Wann wütete die letzte hochansteckende Infektionskrankheit in der Schweiz? Die Antwort auf diese Frage fällt leicht, denn seit zwei Jahren beherrscht die Coronapandemie unseren Alltag. Das zitierte Gebet erwähnt jedoch die Pest, die im Mittelalter von 1347 bis 1353 erbarmungslos in ganz Europa wütete.3 Diese mittelalterliche Pestpandemie hat sich tief ins kollektive Gedächtnis eingegraben und wird gerne als Schwarzer Tod oder Grosse Pest bezeichnet.
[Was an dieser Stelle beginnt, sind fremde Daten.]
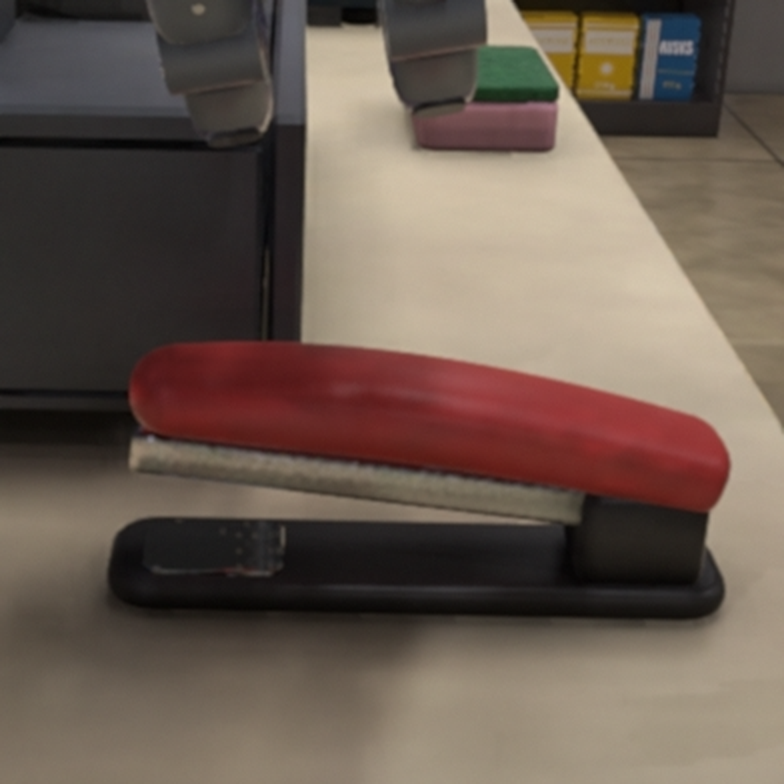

Es wird noch zu zeigen sein, dass der Schwarze Tod in der Schweiz wahrscheinlich nicht im Mittelalter am meisten Opfer forderte, sondern im 17. Jahrhundert. Diese Pestzüge wie überhaupt Pandemien mit hoher Sterblichkeit wurden von Zeitgenossen deshalb als das «grosse Sterbend»4 bezeichnet.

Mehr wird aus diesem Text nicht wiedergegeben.